They had smouldering good looks, real star power and most importantly, their guitars rang with more than their rightful share of apocalyptic riffs blessed by Satan himself, or the Lord Jehovah, maybe. Who knows, but they were that good.

They nearly conquered the world, but it all ended in tears. Straitjacket Fits left us with three achingly great albums and some of the best songs in NZ rock history, and that should be enough.

If there was a typical “Flying Nun” band in the mid-‘80s, Straitjacket Fits were its antithesis. Short of star power and brooding good looks (unless you counted Graeme Downes’ handsome bookishness or Martin Phillipps’ round-faced cuteness), the label’s good shepherd (haw-haw) must have blanched (or maybe just smiled) at the cool cache ‘the Fits’ instantly brought to the label.

Mind you, hindsight is often just poor memory, and maybe at the beginning they just seemed like another bunch of dour Dunedin youths with black jerseys and pudding bowl haircuts. 

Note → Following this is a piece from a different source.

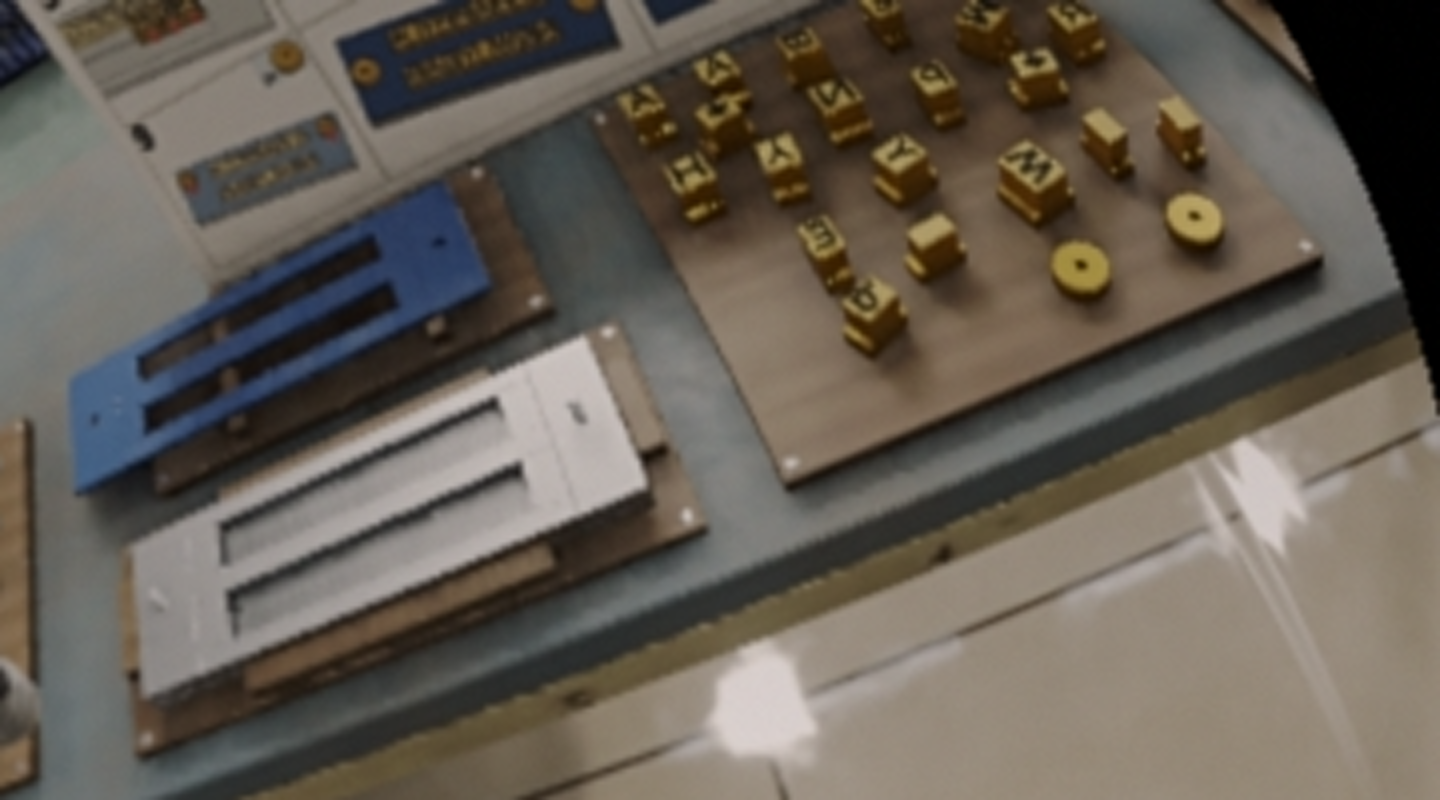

In fact, Bored Games (and later The Double Happys) had two potential rock stars in their ranks, Shayne Carter and Wayne Elsey, but that came to a messy, tragic end, and after a suitable period of mourning, we were warned of Carter’s impending greatness by the apocalyptic one-off with Peter Jefferies, ‘Randolph’s Going Home’. 

I find ‘She Speeds’ hard to listen to now, so coiled and intense and perfect and instantly gob-smackingly memorable that it’s branded permanently in my psyche; but when it was released in ‘86 it seemed like there had never been a song like it, and there probably isn’t. Blessed with a bridge that rang with the Byrds-like harmonies of former Orange man Andrew Brough, the song’s ultimate genius was in its contrast with the roller coaster “here we go again” momentum of the chorus and its unforgettable Carter guitar lines.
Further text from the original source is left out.